Der Kindle und ich

Seitdem ich nicht mehr als Studentin zwischen Hörsaal und der Kasse im Baumarkt pendle, sondern von der heimischen Gemütlichkeit ins Büro, lese ich endlich wieder mehr uniunabhängige Texte. Dank der Literatur kann ich nervige Szenerien im ÖPNV besser ausblenden. Super Sache. Und um dann auch noch mein zweites Zuhause, die Frauenhandtasche, zu entlasten, könnte ich meinen Kindle nutzen. Könnte…

Seit Weihnachten 2011 gehöre ich auch zum damals gefühlt doch recht erlauchten Kreis der eBook-Reader-Besitzer. Jedenfalls fühlte ich das so. In Leipzig. In der Straßenbahn, wenn ich neben anderen sitzen musste. Diese starrten neugierig und rutschten zu sehr in meinen Sitzbereich. Dabei ist mein Eigentum die einfachste Version der Kindle-Reihe ohne großen zusätzlichen Schnickschnack. Das ist vollkommen ok. Bis auf die Tatsache, dass die Tastaturnutzung mich manchmal wirklich etwas nervt – aber ich will mit dem Kindle eigentlich auch keine Romane verfassen.

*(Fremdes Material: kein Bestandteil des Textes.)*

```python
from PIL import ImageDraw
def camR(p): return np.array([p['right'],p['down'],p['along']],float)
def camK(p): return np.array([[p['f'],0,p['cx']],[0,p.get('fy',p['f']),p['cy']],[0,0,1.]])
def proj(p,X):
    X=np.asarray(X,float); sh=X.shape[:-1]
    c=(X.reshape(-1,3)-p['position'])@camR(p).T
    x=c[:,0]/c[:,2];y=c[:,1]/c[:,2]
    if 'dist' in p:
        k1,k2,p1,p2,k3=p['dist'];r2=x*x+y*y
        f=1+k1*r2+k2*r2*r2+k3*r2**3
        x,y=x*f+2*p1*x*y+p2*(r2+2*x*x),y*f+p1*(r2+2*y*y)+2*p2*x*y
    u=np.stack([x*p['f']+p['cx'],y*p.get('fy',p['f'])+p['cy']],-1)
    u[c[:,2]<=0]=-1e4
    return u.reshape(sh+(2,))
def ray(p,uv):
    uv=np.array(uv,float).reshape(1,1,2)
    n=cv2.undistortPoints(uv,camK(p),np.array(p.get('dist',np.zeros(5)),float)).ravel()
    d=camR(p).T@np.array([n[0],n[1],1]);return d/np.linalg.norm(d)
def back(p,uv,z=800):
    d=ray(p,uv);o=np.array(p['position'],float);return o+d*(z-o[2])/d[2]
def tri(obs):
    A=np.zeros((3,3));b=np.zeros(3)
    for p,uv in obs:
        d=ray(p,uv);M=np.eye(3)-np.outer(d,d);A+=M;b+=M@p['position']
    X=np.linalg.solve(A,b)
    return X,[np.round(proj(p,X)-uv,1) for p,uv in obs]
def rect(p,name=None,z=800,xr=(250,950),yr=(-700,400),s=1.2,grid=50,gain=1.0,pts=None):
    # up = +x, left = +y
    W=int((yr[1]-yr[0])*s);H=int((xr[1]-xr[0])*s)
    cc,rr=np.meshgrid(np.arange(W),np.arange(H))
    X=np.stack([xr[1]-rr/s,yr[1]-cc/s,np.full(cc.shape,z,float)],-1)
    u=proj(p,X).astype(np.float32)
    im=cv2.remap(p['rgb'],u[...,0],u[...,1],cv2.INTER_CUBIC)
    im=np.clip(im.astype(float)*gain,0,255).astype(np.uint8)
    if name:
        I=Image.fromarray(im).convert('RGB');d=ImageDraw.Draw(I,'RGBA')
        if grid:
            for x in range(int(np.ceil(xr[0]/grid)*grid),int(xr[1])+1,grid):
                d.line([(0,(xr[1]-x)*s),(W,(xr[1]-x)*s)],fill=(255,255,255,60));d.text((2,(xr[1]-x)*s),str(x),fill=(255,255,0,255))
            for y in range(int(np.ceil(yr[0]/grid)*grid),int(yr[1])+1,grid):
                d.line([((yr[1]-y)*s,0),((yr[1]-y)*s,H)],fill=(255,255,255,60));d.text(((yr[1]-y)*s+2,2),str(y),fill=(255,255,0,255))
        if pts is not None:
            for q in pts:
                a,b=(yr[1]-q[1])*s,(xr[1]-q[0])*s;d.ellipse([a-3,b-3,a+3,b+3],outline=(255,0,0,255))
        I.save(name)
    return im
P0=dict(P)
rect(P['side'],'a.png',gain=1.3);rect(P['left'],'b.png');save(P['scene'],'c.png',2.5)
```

Ich bekam ihn, weil er auf meinem Amazon-Wunschzettel stand. Mein Bruder dachte, er macht mir eine Freude. Hat er auch. Wirklich. Meine Neugier auf so lustige Gadgets wurde gestillt. Kleine Schwester mit neuem Spielzeug glücklich. Fertig.

Und damals war Amazon auch so nett und hatte Tagesdeals während der Feiertage. Brauchbarer Lesestoff für umme. Hurray \o/ Dann gleich noch ein paar gratis Klassiker geladen. Ab ging die erste starke Lesephase.

Dann lief einige Monate nix zwischen uns. Aber das war nicht schlimm. Die bessere Hälfte hatte sich in einige Werke von Jules Verne verguckt und wollte sie lesen. Also nutzte er ihn. Dann kam eine große Pause von einigen Monden…

Wiederbelebt wurde er dann während meines ersten Praktikums. Pendeln zwischen Mainz und Frankfurt. Reine Fahrtzeit: 40 Minuten. Wer den RMV kennt, weiß, dass es länger dauern kann. Ich arbeitete meine damals heruntergeladenen Inhalte ab. Bram Stokers Dracula in der Originalfassung. Gratis-Angebot der Autoren von Generation Doof. Heilige Scheiße amüsierte mich wider Erwarten mehr, als ich dachte. Einige kleinere Romane und Krimis bzw. Thriller. Versuch an Jules Verne, aber der verstärkte nur meine Müdigkeit. (Sorry) Nachdem ich hier alles abgegrast habe, was mich interessierte, pausierte mein Kindle wieder. Hauptgrund: Ich wollte die Bände von Das Lied von Eis und Feuer zum Anfassen im Bücherregal stehen haben – nach dem Lesen. 

Und genau das ist sicherlich mein Hauptproblem, warum ich den Kindle nicht mehr nutze. Ich möchte ein Buch einfach anfassen, es fühlen, darin Blättern, sein Gewicht in den Handflächen spüren. Außerdem mag ich das warme Gefühl von Räumen, in denen volle Bücherregale stehen. Das hat seinen ganz eigenen Charme und spendet mir – warum auch immer – Trost. Bücher verzaubern mich in ihrer Präsenz mit einem Gefühl der Gemütlichkeit und Ruhe. Ich will einfach, dass Bücher bei mir einziehen und sichtbar ihren Flair versprühen. Basta.

Das hat der Kindle bisher irgendwie noch nicht geschafft – auch wenn er weniger Platz in meiner Tasche einnimmt, meine Wirbelsäule entsprechend entlastet und generell bandscheibenfreundlicher bei Umzügen ist. So eine Kindle-Bücherrei wiegt ja nix. Und wenn man erst an die Einsparung an Papier denkt…

Ich denke, ich werde zukünftig ein Leseverhältnis von 3:1 haben. Dabei gewinnen gedruckte Bücher. Aber hier und da stoße ich wahrscheinlich doch spontan auf ein eBook, dass ich unbedingt schnell parat haben möchte, weil eine Zugfahrt ansteht und mir niemand gewährleisten kann, dass der Presseshop am Bahnhof das Buch vorrätig hat.

Letztendlich liegt es ja nicht am Kindle, sondern an mir, dass unsere Beziehung leicht gestört ist. Seine Lesbarkeit ist klasse, die Bedienung einfach, die Akkulaufzeit unschlagbar. Nur ich steh halt auf etwas mehr Gefühl.